How did whaling impact deep sea communities?

Deep-sea communities are heavily limited by food, with a prime source of nutrients being marine snow, which is a term used to describe sinking organic matter. Whale falls, which are whale carcasses that sink to the seafloor, are valuable sources of nutrients in an otherwise nutrient-poor environment. A thirty-ton whale carcass, like one from a humpback whale, can transport organic matter two thousand times faster than the average fall of marine snow, as well as transport large amounts of carbon to the seafloor(Li, 2022). A single whale fall is able to support a deep-sea community for upwards of a hundred years due to their oil-rich skulls and thoracic vertebrae. The decomposition of a whale can also produce sulfidic conditions similar to hydrothermal vents, which can support methanogens and microbial mats. 

A whale fall off the coast of Monterey, CA, with octopuses and bone worms. Photo credit: OET/NOAA

Whales can also benefit deep-sea communities while alive. Many species of whale hunt in the deep sea, and while there, produce waste high in iron and other nutrients. This can be especially important in nutrient-poor regions, such as the Southern Ocean, where iron is the primary limiting nutrient for algae growth. 

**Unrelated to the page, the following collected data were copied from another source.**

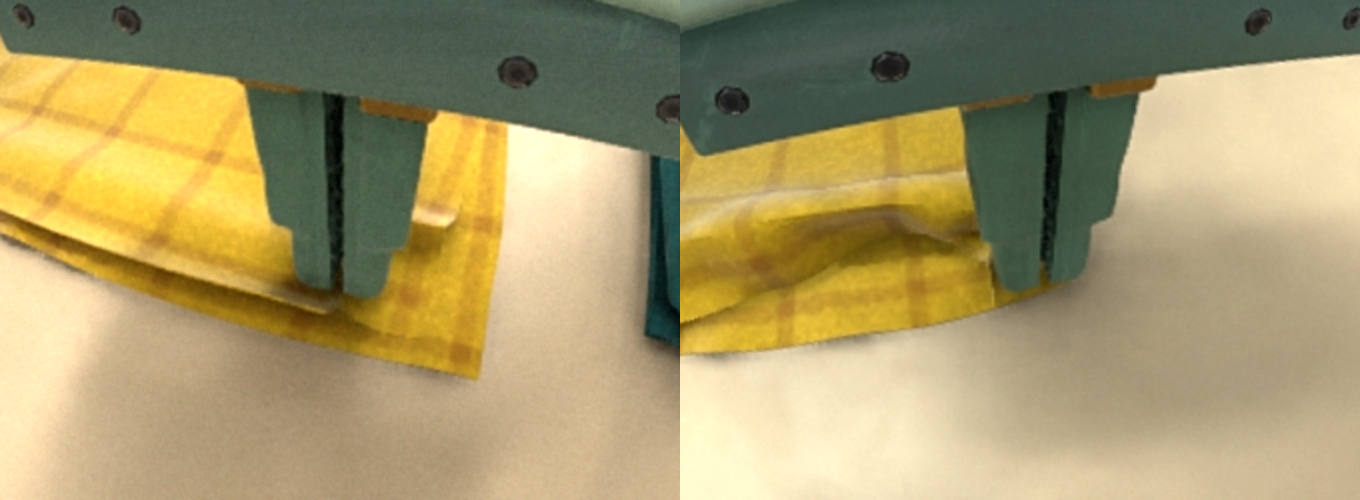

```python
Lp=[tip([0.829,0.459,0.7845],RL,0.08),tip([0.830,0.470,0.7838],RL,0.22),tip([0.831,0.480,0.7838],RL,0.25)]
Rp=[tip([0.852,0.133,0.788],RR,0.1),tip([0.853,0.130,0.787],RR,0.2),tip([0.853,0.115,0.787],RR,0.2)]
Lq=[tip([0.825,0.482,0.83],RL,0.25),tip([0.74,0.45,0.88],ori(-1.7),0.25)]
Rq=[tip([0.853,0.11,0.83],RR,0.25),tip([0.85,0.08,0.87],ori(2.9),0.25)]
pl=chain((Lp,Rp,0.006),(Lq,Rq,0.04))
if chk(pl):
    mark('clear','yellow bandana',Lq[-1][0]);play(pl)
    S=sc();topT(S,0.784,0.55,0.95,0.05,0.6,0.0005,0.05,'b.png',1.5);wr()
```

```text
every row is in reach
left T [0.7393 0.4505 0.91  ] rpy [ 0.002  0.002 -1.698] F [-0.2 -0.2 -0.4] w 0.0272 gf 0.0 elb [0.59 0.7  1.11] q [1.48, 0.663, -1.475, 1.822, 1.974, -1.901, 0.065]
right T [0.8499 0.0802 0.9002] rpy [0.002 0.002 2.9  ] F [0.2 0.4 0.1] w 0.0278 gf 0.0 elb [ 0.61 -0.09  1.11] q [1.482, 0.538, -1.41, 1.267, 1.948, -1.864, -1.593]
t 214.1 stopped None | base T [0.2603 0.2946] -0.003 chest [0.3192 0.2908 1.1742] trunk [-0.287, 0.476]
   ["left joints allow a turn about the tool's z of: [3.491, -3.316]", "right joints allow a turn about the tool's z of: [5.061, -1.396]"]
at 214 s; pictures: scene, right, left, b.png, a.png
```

Whaling decimated global whale populations. It is estimated that the current biomass of global whale populations is less than 25% of pre-whaling levels, with blue whale populations in the Southern Ocean being reduced by up to 99%(Pershing, 2010). Whale-falls are most common along whale migratory routes, which were also the routes whaling ships followed. This means that whales were removed from areas where whale-falls were the most frequent, and by extension, there were the most organisms reliant on whale-falls. It is estimated that 65-90% of whale falls have been reduced in the past 200 years, and that 3 million whales were killed during peak whaling years(Mingli, 2023). Up to half of the organisms dependent on whale-falls as a food source could have gone extinct in that time period(Li, 2022)

Humpback whale distribution map in the North Atlantic Ocean. Photo Credit: NOAA 

Since whale-falls can also imitate the sulfidic conditions found at hydrothermal vents, it is also possible that the decline in whale populations caused a decline in deep-sea bacteria found at these environments. Some scientists theorize that whale-falls can act as islands of sorts between hydrothermal vents, allowing organisms to travel between vents and increase genetic diversity(Butman, 1995). The decrease in whale-falls likely resulted in habitat fragmentation between vents and narrowed the range of organisms common at hydrothermal vents. 

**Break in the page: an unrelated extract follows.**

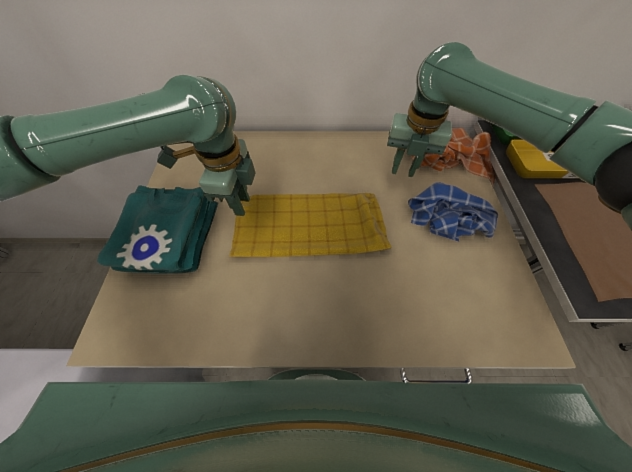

The removal of three million whales, as well as modern undoubtedly, had a substantial effect on deep-sea ecosystems. Fewer whales mean less nutrient transfer, carbon storage, and more habitat fragmentation of marine basin species. Without a solid understanding of what deep-sea communities were like before the peak of whaling, we will never fully know the impact that we have already had on deep-sea communities.